Lugba, située au nord des ruines de la cité de Guge, était la source principale des objets en argent et en or utilisés dans le royaume de Guge. En tibétain, Lugba signifie « haut-fourneau ». C’est dans ce village qu’ont été coulés les statues, figurines et ustensiles rituels en métal utilisés dans les 24 chapelles du monastère Toling. Les figurines bouddhistes étaient fabriquées dans un alliage d’or, d’argent et de bronze, et leur fonte était tellement parfaite qu’on n’y voyait aucun joint. Ceci leur donnait plus de prix que des objets façonnés avec de l’or pur.

Lugba était également la seule forge produisant le très recherché statuaire du Bouddha; il est fait en bronze et appelé « œil d’argent de Guge ». Ce n’est qu'à l'été de 1997, alors qu’on excavait un autre site de Guge, que ce modèle de figurine a été mis au jour. Il porte une couronne, tient des objets rituels dans chacune de ses quatre mains, et est assis, les jambes croisées, sur un trône en forme de lotus. Il a trois yeux brillants recouverts d’argent dans un visage en bronze doré.

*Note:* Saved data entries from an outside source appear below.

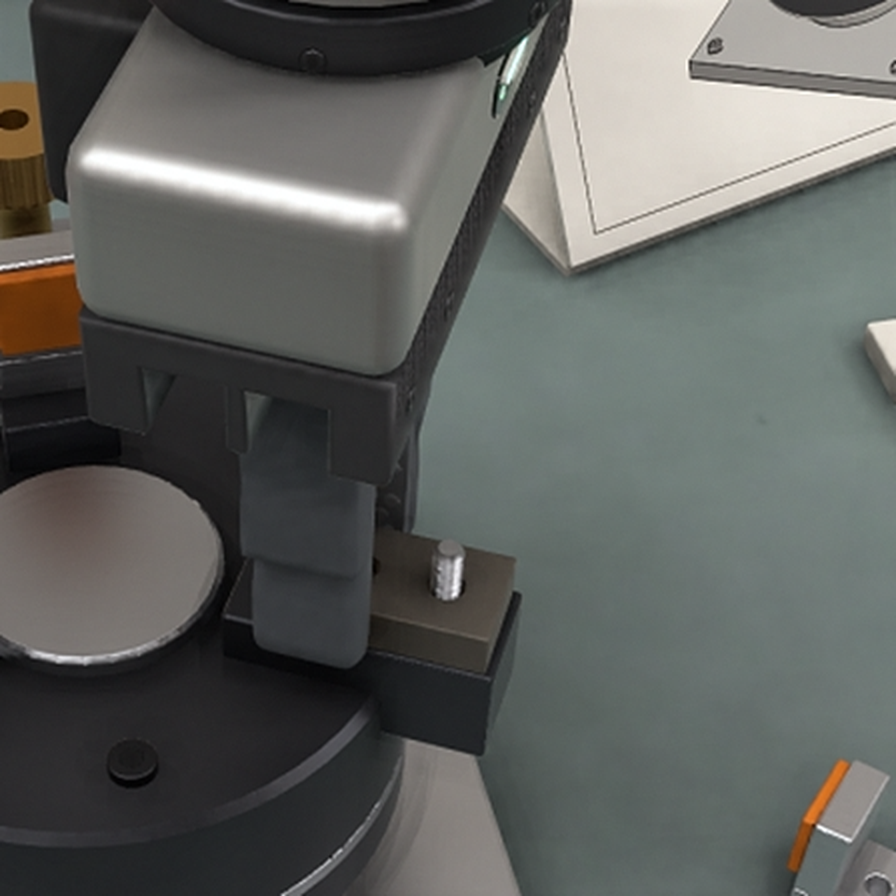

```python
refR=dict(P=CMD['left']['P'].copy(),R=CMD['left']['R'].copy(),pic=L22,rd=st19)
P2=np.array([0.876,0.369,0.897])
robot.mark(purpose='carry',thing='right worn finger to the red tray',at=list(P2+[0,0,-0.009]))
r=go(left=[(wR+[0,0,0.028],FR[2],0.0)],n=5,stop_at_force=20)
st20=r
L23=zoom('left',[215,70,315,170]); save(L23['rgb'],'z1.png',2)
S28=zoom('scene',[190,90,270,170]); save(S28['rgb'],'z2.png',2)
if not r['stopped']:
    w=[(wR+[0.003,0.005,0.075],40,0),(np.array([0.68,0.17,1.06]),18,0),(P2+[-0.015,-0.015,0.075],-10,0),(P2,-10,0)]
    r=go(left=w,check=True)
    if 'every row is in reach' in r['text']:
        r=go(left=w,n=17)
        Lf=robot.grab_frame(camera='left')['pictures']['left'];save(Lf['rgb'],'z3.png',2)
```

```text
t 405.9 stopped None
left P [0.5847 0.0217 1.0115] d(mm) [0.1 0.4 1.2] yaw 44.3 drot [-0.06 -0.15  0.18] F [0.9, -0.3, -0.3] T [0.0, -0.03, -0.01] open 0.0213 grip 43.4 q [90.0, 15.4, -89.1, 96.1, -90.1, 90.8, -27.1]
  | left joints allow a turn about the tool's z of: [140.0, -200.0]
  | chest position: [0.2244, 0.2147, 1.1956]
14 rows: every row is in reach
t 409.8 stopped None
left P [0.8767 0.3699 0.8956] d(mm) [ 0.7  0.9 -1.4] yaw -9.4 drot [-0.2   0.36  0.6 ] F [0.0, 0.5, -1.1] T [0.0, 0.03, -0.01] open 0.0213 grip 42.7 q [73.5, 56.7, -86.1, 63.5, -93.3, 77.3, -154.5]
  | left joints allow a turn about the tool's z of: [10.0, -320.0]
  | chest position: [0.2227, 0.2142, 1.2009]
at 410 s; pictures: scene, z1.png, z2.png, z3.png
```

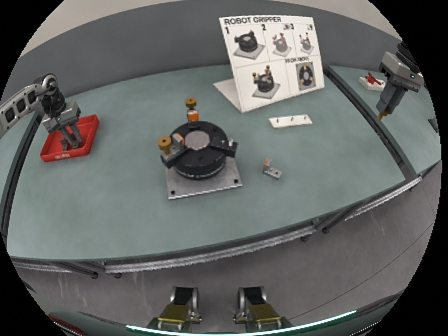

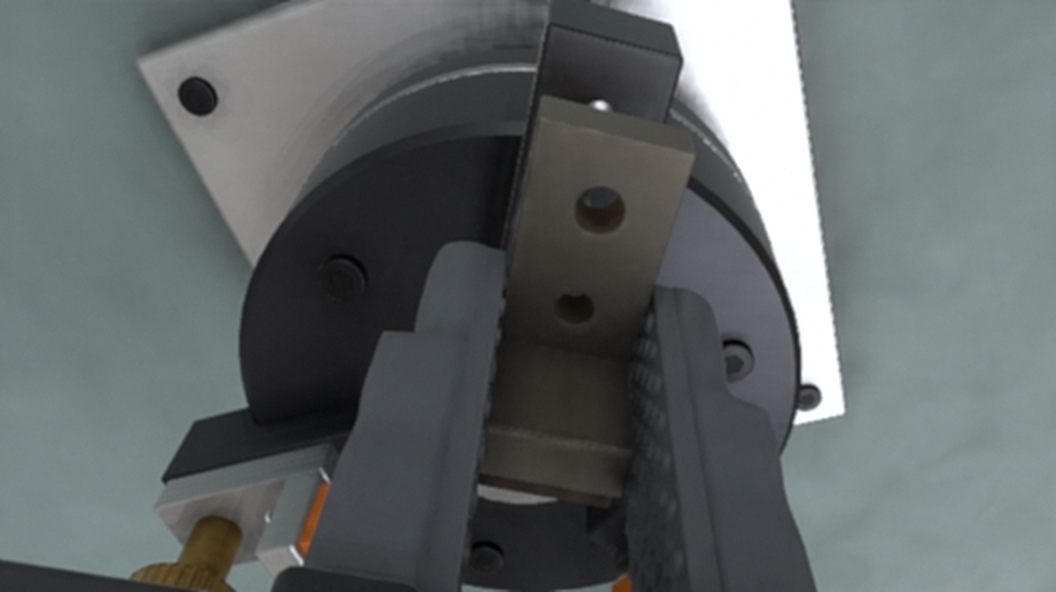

De pair avec l’étude de la symétrie des vestiges de la cité de Guge, les sculptures, gravures et peintures murales découvertes ces dernières années dans le royaume antique de Guge aident les archéologues à réécrire l'histoire de cette civilisation perdue.

Conseils pour les touristes

Lieu : Les ruines du royaume de Guge sont dans le district de Zanda, dans la préfecture de Ngari, qui à son sud, borde l'Inde. Zanda est à 1 500 km à l’ouest de Lhasa, la capitale tibétaine, à 200 km de la ville de Shiquanhe, dans le district de Gar, et à 1 200 km de Yecheng, dans la région autonome ouïgoure du Xinjiang.

Transport : Il y a deux itinéraires vers la cité de Guge. L’un part de Yecheng au Xinjiang vers Zanda via Shiquanhe. L'autre part de Lhasa vers Xigazê puis Zanda. Les taxis de Lhasa à Ngari demandent 0,8 yuan/km. la location. Si on loue un véhicule avec chauffeur, il faut compter de 12 000 à 14 000 yuans, plus l’hébergement du chauffeur. Il est nécessaire de réserver un véhicule pour le voyage à partir du siège du district de Zanda vers les ruines de Guge, situées à 18 km à l’ouest.

Permis de visiteur à la frontière : Il faut un permis pour se rendre à Zanda. Les visiteurs éventuels remplissent les formulaires appropriés au commissariat de police local et reçoivent le laissez-passer, gratuitement, le jour même.